Par acte de commissaire de justice du 11 juin 2025, l’établissement public PARIS HABITAT OPH a assigné Mme [E] [X] et Mme [H] [K] devant le juge des contentieux de la protection du tribunal judiciaire de Paris aux fins de voir, sous le bénéfice de l’exécution provisoire :
Prononcer la résiliation du bail aux torts exclusifs de Mme [E] [X], Ordonner l’expulsion de Mme [E] [X] ainsi que celle de tout occupant de son chef dont Mme [H] [K] avec le concours de la force publique et d’un serrurier si besoin, sous astreinte de 50 euros par jour de retard à compter du prononcé ou à défaut de la signification du jugement à intervenir, dire et juger que l’astreinte courra pendant un délai de trois mois et que passé ce délai elle sera liquidée et qu’il sera à nouveau fait droit, réserver la compétence du juge de céans pour liquider l’astreinte,supprimer le délai de deux mois prévu par l’article L412-1 du code des procédures civiles d’exécution, Condamner solidairement ou à défaut in solidum Mme [E] [X] et Mme [H] [K] à lui verser à compter de la date de prononcé du jugement une indemnité mensuelle d’occupation d’un montant égal à celui du loyer majoré de 30 % et des charges locatives récupérables, applicable si le bail s’était poursuivi, et jusqu’à libération des lieux,Ordonner la capitalisation des intérêts, Condamner solidairement ou à défaut in solidum Mme [E] [X] et Mme [H] [K] à lui payer la somme de 1200 euros sur le fondement de l’article 700 du code de procédure civile, outre les entiers dépens en ce compris le coût des procès-verbaux de constat.

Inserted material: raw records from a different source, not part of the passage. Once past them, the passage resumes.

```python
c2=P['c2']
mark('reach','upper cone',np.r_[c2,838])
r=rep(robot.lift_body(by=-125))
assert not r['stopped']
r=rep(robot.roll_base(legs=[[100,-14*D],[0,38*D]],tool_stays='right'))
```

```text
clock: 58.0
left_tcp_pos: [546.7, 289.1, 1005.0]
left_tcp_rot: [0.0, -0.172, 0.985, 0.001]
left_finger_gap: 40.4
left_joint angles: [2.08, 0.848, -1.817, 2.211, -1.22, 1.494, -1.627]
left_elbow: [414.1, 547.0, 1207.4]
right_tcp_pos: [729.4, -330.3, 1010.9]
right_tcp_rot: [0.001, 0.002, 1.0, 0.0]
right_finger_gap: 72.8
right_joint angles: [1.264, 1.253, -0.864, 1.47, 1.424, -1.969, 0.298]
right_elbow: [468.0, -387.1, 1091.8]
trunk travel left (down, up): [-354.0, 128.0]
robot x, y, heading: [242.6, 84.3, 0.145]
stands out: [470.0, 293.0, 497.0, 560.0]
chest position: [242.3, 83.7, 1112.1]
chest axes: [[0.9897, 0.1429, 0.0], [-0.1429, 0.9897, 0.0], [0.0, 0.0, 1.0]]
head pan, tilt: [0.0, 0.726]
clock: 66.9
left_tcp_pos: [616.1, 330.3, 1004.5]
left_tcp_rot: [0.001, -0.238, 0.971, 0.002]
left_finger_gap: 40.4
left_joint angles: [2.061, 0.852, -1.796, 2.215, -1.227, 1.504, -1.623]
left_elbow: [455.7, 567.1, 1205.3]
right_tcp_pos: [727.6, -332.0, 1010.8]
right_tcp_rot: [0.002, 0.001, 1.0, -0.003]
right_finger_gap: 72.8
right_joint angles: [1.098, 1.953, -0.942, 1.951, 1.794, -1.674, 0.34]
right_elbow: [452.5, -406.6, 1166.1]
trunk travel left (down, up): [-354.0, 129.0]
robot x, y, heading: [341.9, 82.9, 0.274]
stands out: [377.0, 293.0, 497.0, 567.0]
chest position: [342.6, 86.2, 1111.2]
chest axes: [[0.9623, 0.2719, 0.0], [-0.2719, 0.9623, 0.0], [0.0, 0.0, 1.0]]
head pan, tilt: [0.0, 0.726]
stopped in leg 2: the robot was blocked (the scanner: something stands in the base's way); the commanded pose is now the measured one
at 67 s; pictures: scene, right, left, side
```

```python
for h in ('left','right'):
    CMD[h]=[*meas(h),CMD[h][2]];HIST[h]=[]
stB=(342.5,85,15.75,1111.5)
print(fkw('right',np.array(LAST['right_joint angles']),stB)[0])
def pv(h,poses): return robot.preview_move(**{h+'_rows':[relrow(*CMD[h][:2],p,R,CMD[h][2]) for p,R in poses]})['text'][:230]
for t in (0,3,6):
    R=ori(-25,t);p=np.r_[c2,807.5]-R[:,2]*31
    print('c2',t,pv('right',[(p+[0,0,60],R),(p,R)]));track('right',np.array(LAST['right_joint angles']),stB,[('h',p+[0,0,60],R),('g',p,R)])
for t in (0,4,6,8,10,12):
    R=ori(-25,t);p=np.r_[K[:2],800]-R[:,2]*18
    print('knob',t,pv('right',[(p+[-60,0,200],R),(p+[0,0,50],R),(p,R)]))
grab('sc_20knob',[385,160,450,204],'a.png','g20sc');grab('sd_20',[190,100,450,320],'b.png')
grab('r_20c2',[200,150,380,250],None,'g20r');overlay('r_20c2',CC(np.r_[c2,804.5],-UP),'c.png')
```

À l’audience du 28 novembre 2025 l’établissement public [Localité 1] HABITAT OPH, représenté par son conseil, maintient ses demandes. Il s’en rapporte s’agissant de la demande de délai pour quitter les lieux.
En application des dispositions de l’article 455 du code de procédure civile, il est renvoyé à l’assignation de l’établissement public [Localité 1] HABITAT OPH pour l’exposé de ses différents moyens.
Mme [E] [X] comparante en personne, expose être partie en 2018 en Martinique, y être restée pendant le COVID, y avoir ensuite été hospitalisée durant un mois et devoir encore y demeurer afin de s’occuper de sa mère dont l’état de santé s’est dégradé dans l’attente que son frère, lui-même sur place, soit à la retraite et prenne son relais. Elle indique vivre toujours en Martinique, à la fois avec sa mère et dans un logement personnel, et ne pas envisager de retour à [Localité 1] avant un an et demi. Elle souhaite néanmoins rester locataire et indique ne pas comprendre pourquoi sa fille devrait quitter le logement.
Mme [H] [K], comparante en personne, déclare être arrivée dans l’appartement avec sa mère et y vivre seule actuellement. Elle souhaite le conserver mais n’a fait aucune demande en ce sens auprès du bailleur. Elle sollicite un délai d’un an pour libérer les lieux.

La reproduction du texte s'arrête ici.